There are, however, other configurations in use.
The slice cleaning apparatus 8 is preferably driven laterally across the
slice opening, perpendicularly to the plane of FIG. 1. A drive apparatus
22 is attached to the cleaning apparatus 8 in the preferred embodiment to
accomplish this. The preferred drive apparatus 22 is made up of a closed
loop transmission belt 24 which slides inside of a track 25 and which may
be driven, for example, by a sprocket on an electric motor or any other
suitable drive mechanism. The transmission belt 24 is secured to a
carriage 26 which extends downward from the transmission belt 24 in FIG.
1. The carriage 26 has a pair of ears 28 and 29 (ear 29 not visible in
FIG. 1) which extend outwardly, laterally from the carriage 26.
The carriage 26 attaches to the cleaning apparatus 8 by an intermediate
linking body 30 which has two side panels 32 and 33 (side panel 33 not
visible in FIG. 1) that are transverse to the plane of a front panel 35 of
the linking body 30. Each of these side panels 32 and 3 has two slots
formed in it. Side panel 32 has a primary slot 34 which is transverse to
and connected to a secondary slot 36 at a circular enlargement 38, which
has a diameter that is equal to or greater than the width of the ear 28.
Side panel 33 has identical slots and circular enlargement.
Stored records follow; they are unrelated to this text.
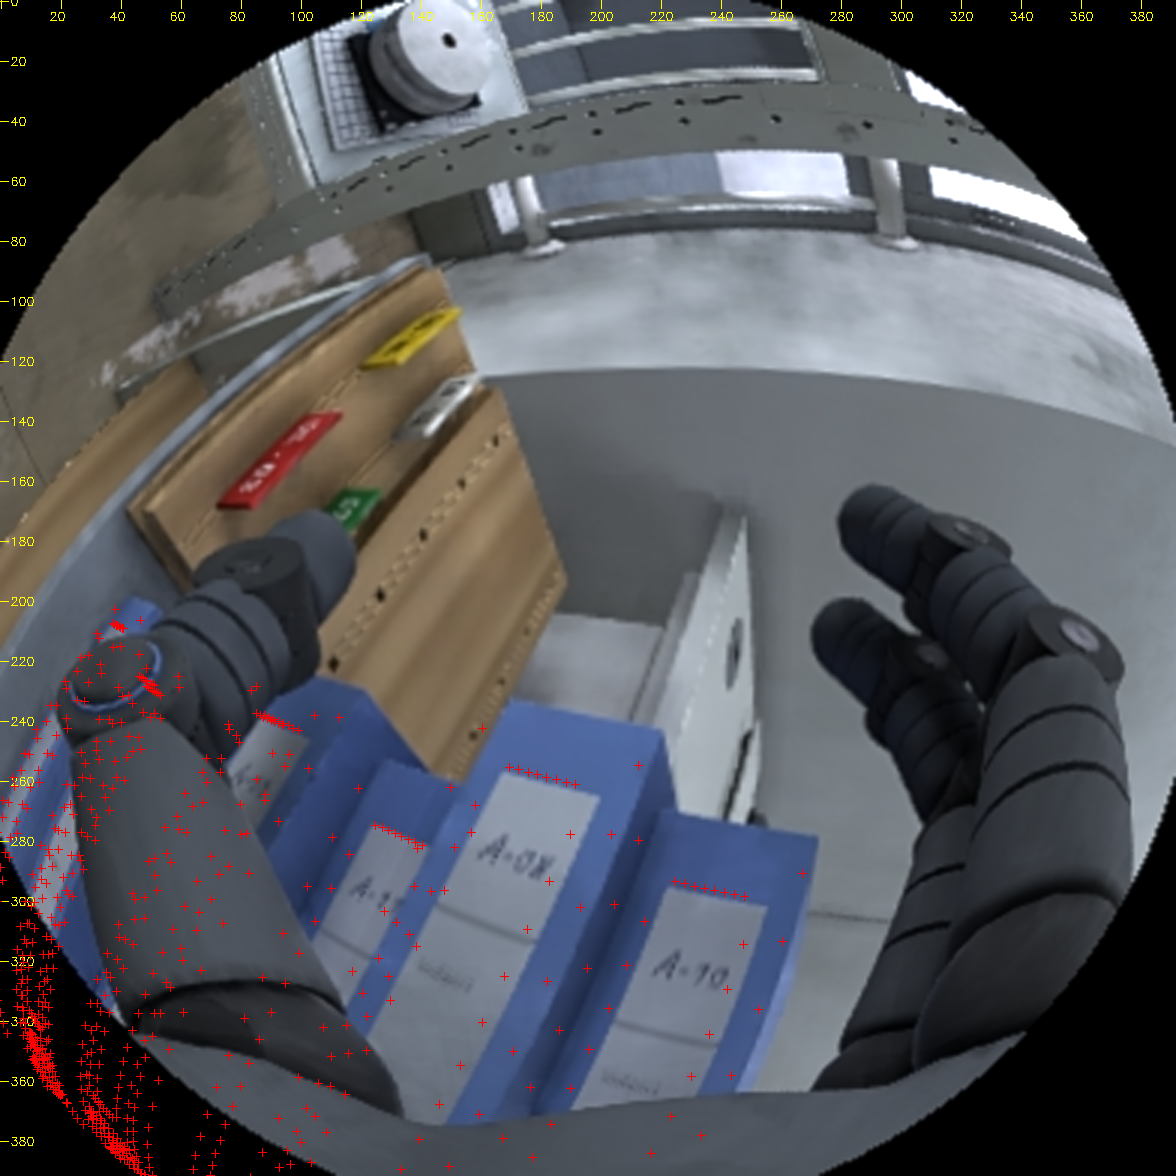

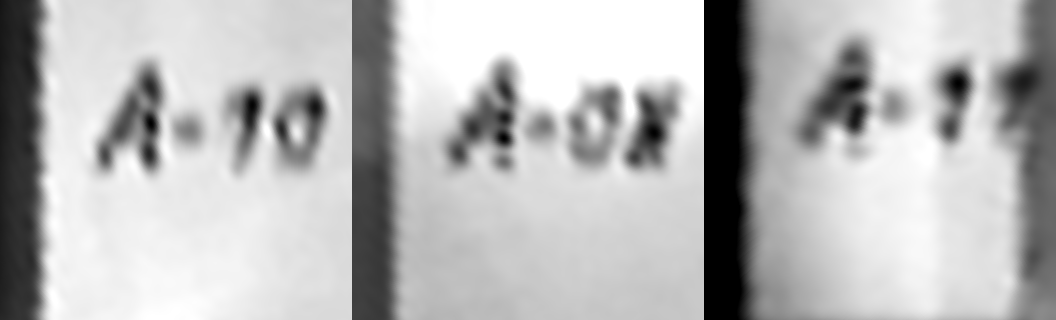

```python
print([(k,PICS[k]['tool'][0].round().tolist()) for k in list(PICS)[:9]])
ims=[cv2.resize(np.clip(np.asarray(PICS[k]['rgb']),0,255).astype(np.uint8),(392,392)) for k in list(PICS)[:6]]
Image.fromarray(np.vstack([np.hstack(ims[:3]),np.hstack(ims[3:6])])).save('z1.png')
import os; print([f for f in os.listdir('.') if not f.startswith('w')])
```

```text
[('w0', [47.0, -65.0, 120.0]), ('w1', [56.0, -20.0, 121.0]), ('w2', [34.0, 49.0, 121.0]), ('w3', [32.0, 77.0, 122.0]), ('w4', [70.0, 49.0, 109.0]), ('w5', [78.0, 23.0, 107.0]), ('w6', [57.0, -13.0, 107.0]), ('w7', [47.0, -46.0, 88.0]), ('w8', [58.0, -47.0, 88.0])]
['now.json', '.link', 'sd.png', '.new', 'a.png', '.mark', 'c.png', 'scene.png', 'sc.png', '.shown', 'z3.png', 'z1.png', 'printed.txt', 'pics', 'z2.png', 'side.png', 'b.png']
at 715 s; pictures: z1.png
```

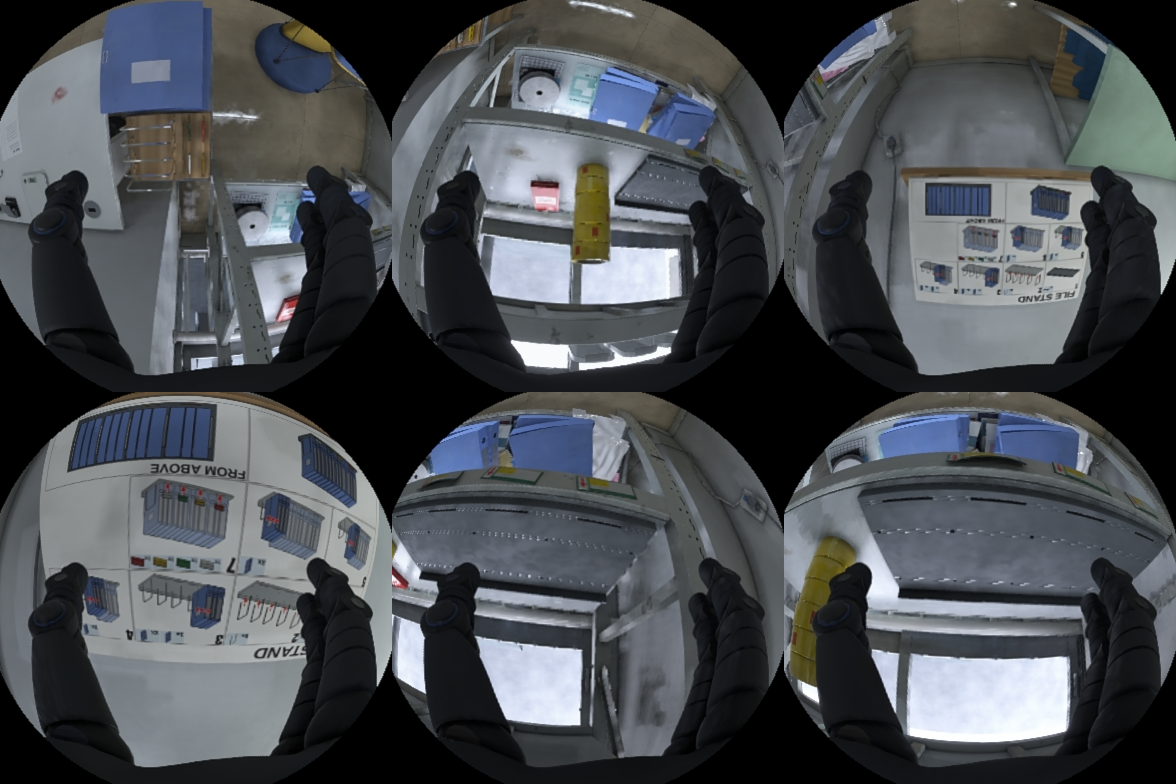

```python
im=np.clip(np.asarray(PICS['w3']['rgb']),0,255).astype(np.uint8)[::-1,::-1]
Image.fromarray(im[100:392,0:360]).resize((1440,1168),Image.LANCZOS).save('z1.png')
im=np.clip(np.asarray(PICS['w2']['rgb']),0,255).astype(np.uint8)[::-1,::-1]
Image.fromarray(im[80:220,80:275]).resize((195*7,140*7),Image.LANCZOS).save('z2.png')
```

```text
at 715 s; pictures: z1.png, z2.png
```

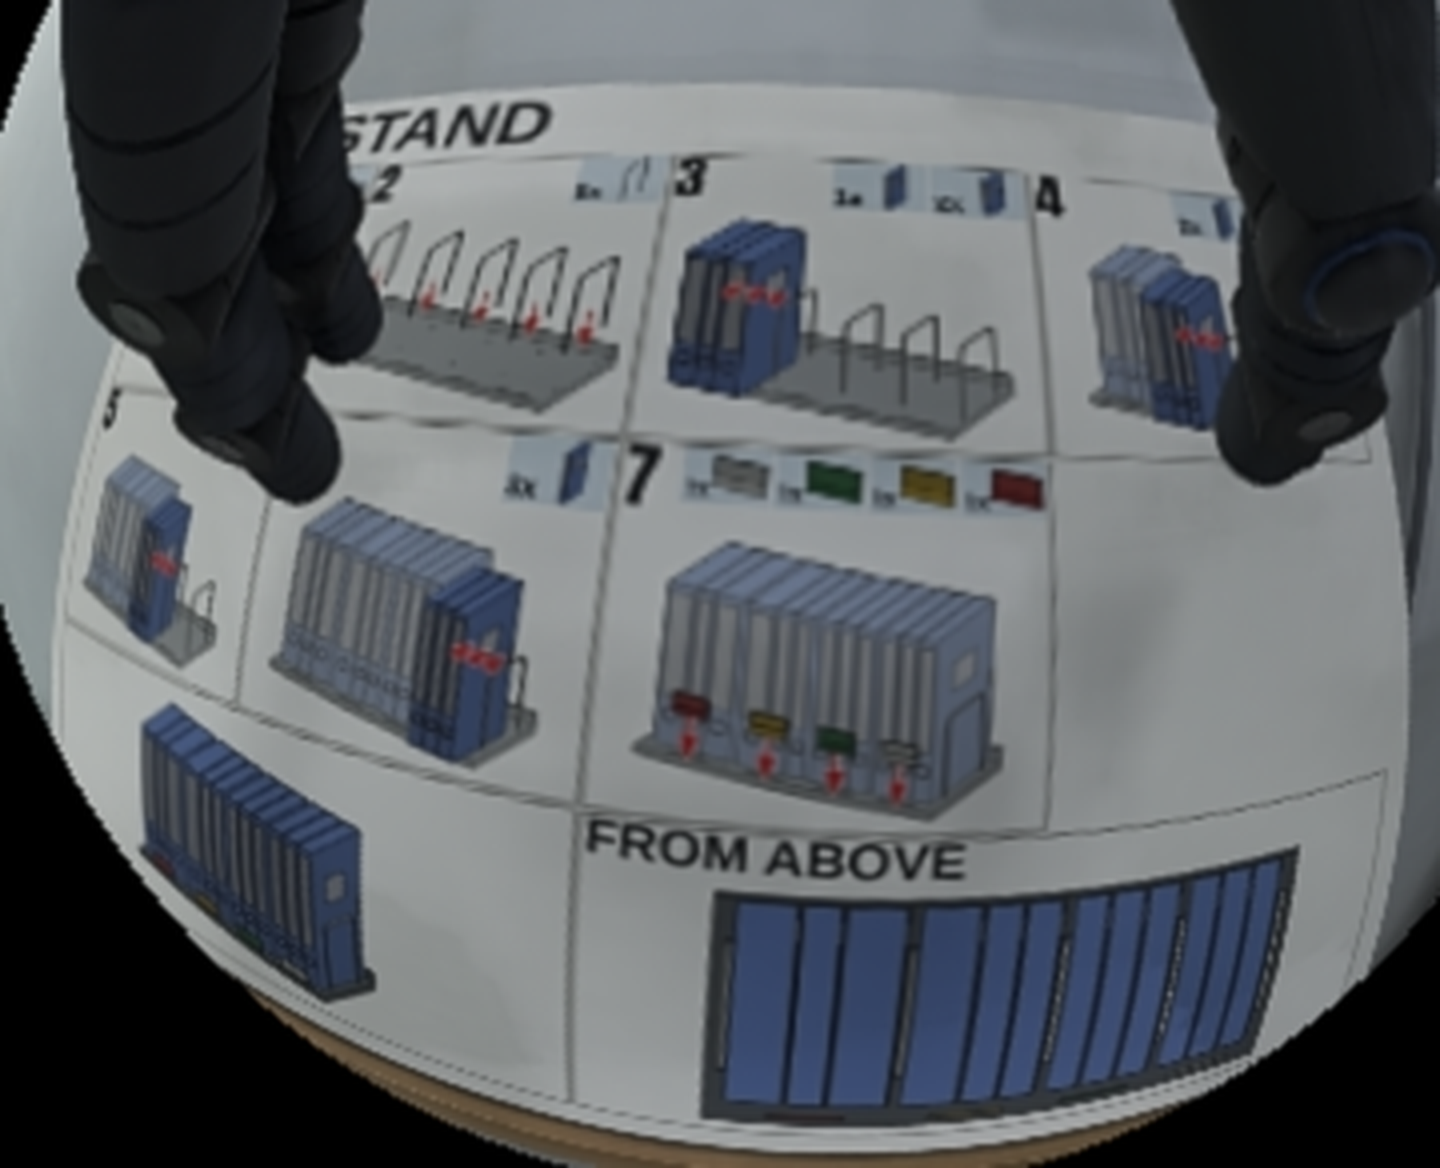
The side
panels 32 and 33 additionally have tabs 40 and 41 (tab 41 not visible in
FIG. 1) which extend upwardly and outwardly from the planes of the side
panels 32 and 33.
Linking body 30 has a downwardly extending neck 42 which attaches to the
spring 16 just leftward of the scraping body 14 in FIG. 1. The neck 42
attaches pivotally to the spring 16, allowing hinging motion of the spring
16 relative to the neck 42.
The installation and operation of the cleaning apparatus 8 and the drive
apparatus 22 is as follows. The linking body 30 is held outward of and
generally perpendicular to the carriage 26. The linking body 30 is then
moved horizontally toward the carriage 26. The tabs 40 and 41 tend to
guide the linking body 30 into alignment with the carriage 26. When the
linking body 30 contacts the carriage 26, the primary slots, which are
located on the side panels 32 and 33, are directly above the ears 28 and
29. Downward sliding of the linking body 30 will cause the ears 28 and 29
to be inserted into the slots in the side panels 32 and 33. As the ear 28,
for example, is slid into the slot 34 and reaches the circular enlargement
38, the linking body 30 is pivoted 90.degree. around the ear 28 (and the
ear 29 on the opposite side) to a vertical orientation which is generally
parallel to the carriage 26. The spring 16 is then compressed by hand and
the inclined edge 13 of the scraping body 14 is inserted under the upper
lip 10 and the foot 20 is slid over the lower lip 12. This insertion of
the scraping body 14 between that upper lip lo and lower lip 12 continues
until the scraping body 14 reaches the position where the surface 11 of
the scraping body 14 matches the outer surface of the upper lip 10. At
this point, the scraping body 14 snaps upward, under the bias of the
spring 16, and seats against the upper lip 10.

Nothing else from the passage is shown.